The Eighth Circuit has recently reviewed whether a pharmacy benefit manager (”PBM”) is a “health benefit plan” within the meaning of the state statutes in Mississippi, North Carolina, and Georgia such that a pharmacy may bring a claim to enforce the any willing provider laws against PBMs. 
Many states have enacted some version of any willing provider laws, which generally require healthcare plans to accept any qualified provider willing to accept the plans’ terms and conditions.  Some of these laws, such as Colorado’s § 10-16-122, C.R.S., specifically refer to PBMs.  Others, such as Mississippi’s Miss. Code. Ann. § 83-9-6, are much more ambiguous.  For example, Miss. Code. Ann. § 83-9-6 applies “to all health benefit plans providing pharmaceutical services benefits, including prescription drugs…” without specifically mentioning PBMs.

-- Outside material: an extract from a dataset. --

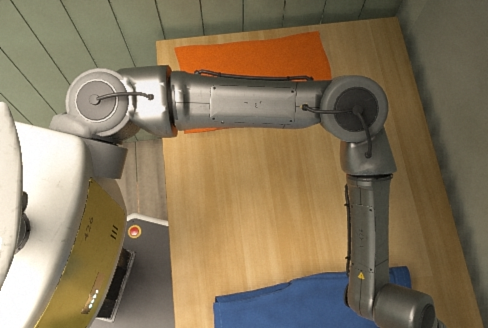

A pharmacy sued a PBM in the Eastern District of Missouri, bringing claims sounding in contract, promissory estoppel, federal antitrust, and violations of Georgia, Mississippi, and North Carolina state any willing provider laws after the PBM terminated its contract with the pharmacy.  In its appellate briefing, the pharmacy argued that the District Court should have afforded it an opportunity to prove that a PBM falls within the purview of the Mississippi, North Carolina, and Georgia any willing provider laws, even in the absence of binding authority holding that these statutes apply to PBMs.  The Eighth Circuit concisely rejected this invitation with a single sentence:  the pharmacy  “has pointed to no case law that suggests that these laws apply to PBMs, and we decline to extend the reach of these laws to PBMs as a matter of first impression.”  The Eighth Circuit’s holding thus rejected the pharmacy’s claims under these statutes. 
Health care entities reviewing state any willing provider laws should perform careful state-specific research as to the applicability of those laws.  Even more generally, the Eighth Circuit opinion cautions litigants against framing claims enforcing state healthcare statutes absent authority supporting the statutes’ application.